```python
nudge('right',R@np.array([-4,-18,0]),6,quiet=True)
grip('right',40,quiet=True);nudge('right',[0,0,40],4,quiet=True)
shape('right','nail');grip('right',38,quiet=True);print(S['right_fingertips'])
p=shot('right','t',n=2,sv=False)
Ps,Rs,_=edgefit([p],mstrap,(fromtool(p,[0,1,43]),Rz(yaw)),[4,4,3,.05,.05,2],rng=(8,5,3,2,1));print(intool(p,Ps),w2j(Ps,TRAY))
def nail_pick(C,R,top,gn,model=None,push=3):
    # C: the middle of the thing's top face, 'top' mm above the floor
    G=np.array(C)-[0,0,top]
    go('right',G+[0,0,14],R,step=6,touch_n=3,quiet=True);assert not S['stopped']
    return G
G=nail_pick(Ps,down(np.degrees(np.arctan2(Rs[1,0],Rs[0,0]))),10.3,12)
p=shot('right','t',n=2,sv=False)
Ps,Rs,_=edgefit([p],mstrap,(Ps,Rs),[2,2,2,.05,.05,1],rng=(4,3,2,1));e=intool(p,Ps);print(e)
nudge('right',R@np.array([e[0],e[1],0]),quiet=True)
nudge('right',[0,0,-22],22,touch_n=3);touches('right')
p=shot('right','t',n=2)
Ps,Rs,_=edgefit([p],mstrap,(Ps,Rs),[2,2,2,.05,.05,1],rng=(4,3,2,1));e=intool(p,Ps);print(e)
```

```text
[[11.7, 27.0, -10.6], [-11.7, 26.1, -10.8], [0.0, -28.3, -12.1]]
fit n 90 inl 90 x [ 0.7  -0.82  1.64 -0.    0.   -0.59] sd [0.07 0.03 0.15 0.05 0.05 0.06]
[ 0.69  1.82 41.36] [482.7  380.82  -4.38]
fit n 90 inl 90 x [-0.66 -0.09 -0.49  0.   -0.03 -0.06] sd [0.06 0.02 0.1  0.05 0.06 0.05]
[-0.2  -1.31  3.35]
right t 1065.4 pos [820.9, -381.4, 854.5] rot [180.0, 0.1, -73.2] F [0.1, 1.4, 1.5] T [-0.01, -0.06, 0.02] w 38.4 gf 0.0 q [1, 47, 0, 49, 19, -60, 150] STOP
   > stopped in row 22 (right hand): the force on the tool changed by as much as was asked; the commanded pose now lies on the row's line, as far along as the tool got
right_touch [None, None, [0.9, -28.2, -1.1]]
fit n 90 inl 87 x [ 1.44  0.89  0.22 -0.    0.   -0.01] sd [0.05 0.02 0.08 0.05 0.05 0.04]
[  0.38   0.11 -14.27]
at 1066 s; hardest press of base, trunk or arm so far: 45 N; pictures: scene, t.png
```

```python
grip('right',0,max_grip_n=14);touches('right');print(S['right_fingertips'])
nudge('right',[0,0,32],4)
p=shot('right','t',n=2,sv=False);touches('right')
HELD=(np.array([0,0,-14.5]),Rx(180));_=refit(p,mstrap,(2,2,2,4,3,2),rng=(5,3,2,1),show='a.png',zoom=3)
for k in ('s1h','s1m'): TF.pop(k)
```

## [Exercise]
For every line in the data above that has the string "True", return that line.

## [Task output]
nudge('right',R@np.array([-4,-18,0]),6,quiet=True)
grip('right',40,quiet=True);nudge('right',[0,0,40],4,quiet=True)
shape('right','nail');grip('right',38,quiet=True);print(S['right_fingertips'])
    go('right',G+[0,0,14],R,step=6,touch_n=3,quiet=True);assert not S['stopped']
nudge('right',R@np.array([e[0],e[1],0]),quiet=True)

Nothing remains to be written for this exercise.